What’s happening with my body? I am definitely showing now – No more mistaking this for too much food at Christmas anymore lol. I have ordered some maternity clothes online and expect them next week. I have started using the hairband trick to keep some of my pants on, since I don’t have that much of a flexible wardrobe yet. I did get two pairs of pyjama pants which are working quite well as maternity pants for now. Although the grey pair really looks a bit too casual for work. I have a lot of new skin tags and most of my moles are growing a lot – Dr P says this is all normal, but it is a bit weird. My finger nails are the longest and strongest they have ever been which is pretty cool! My chiropractor is seeing me every 3 weeks now rather than every 4 since I seem to be getting much more tense. I am also swimming a lot (well standing around in the pool), since it has been really hot and it is really comfortable to take the weight off my belly. My belly button and tattoo on my belly are getting rather stretched. The only reason I know my belly button is getting bigger is that I am now noticing the scar from my appendectomy.
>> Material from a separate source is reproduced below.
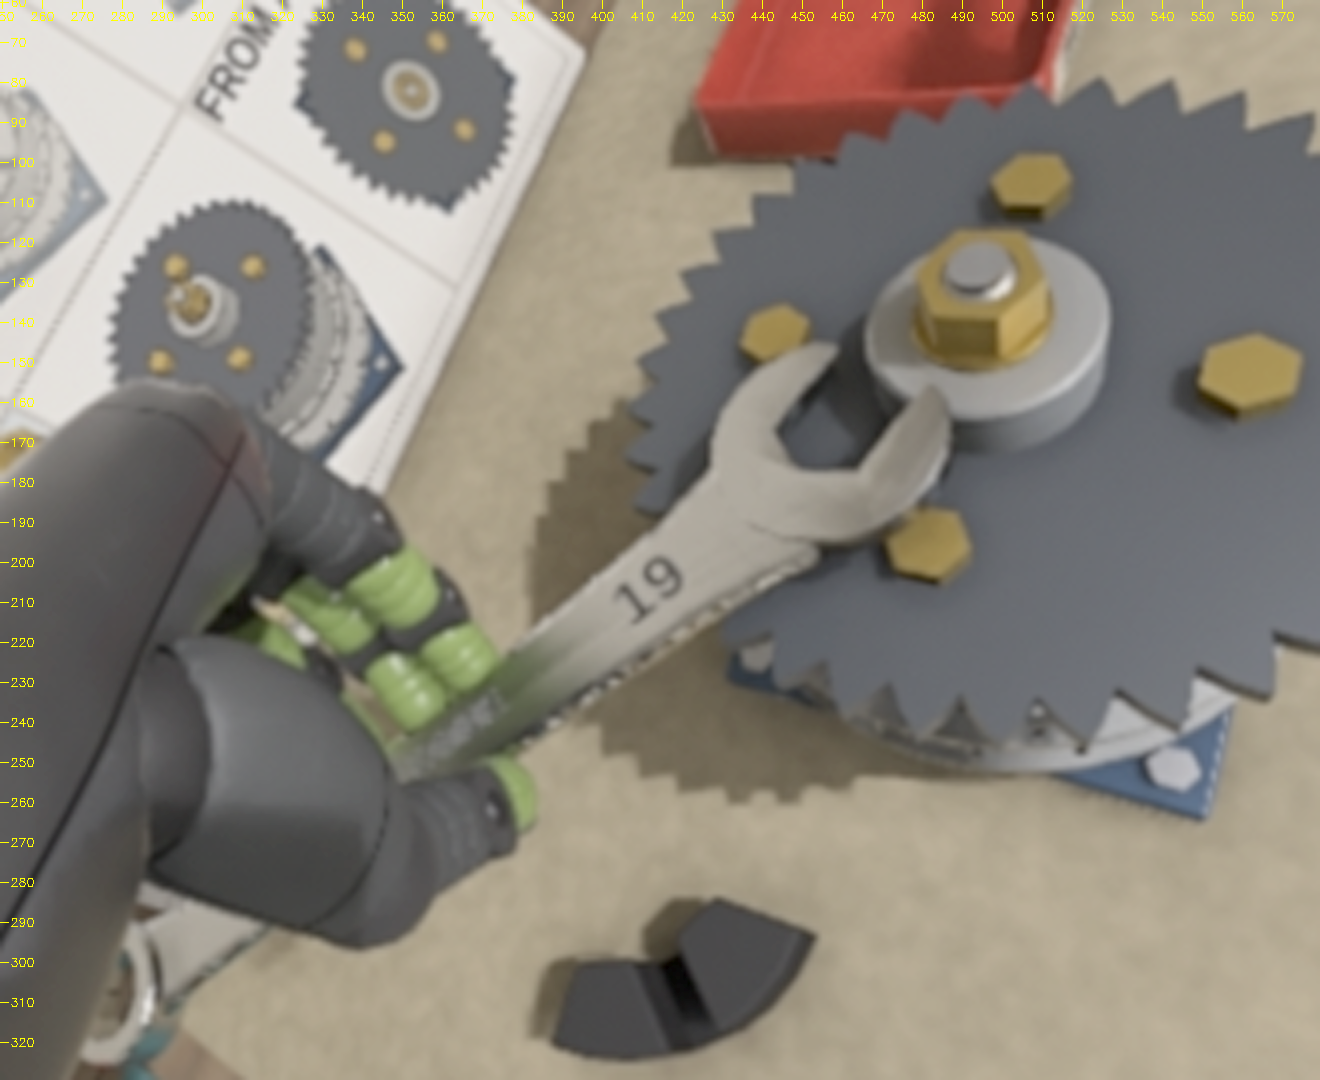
Moments since the last post? It has been a busy few weeks. My In-Laws were staying with us for 10 days around the time of my scan. It was lovely to see them and we have a really nice visit. While they were here we visited B’s Aunt and Uncle who live on the South Coast and that was a really lovely day. While there we went to the beach. B & I went to put our feet in the sea and a very large wave was approaching. We both turned to run, and he was in front of me. I managed to fall over and when he turned around after being told to help me all he did was laugh! It was a very funny moment, but that seemed to be the start of me falling over. I fell over walking to the shops during the week again and grazed my knee. While B’s parents were here his father helped us get started on our nursery and his mom sewed the new curtains for the nursery. I’m very excited to have a lot of these things started and it is now feeling very real. This weekend B & I painted the ceiling in the nursery. Yesterday we bought our pram – we had to change the original colour we liked, but we got a 10% discount on their sale which made me very happy.
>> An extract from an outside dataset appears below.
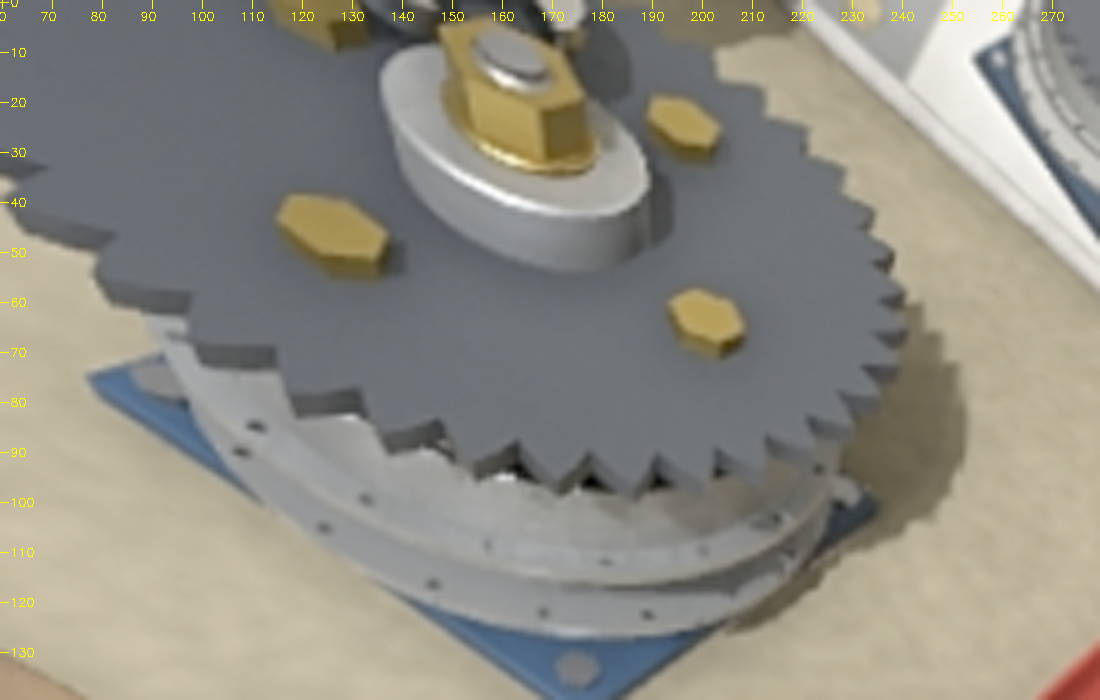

Miss anything? Not really – pretty much the things I have been missing already. Sleeping late, taking good drugs, being able to sleep comfortably and some foods. Also I miss my parents. It was lovely having B’s folks here, but it really made me miss my folks a bit. When I sent my Mom the pic above she mentioned that she feels like she’s missing out on stuff, and it’s kinda true. We try to keep them updated, but it’s just not the same.

Movement? Oh Yeah! The flutters have now changed to definite movements, and B is able to feel them most evenings. BSquirt is definitely most active between 5 and 6am and in the evenings when we sit down for dinner – around 7pm for an hour or so.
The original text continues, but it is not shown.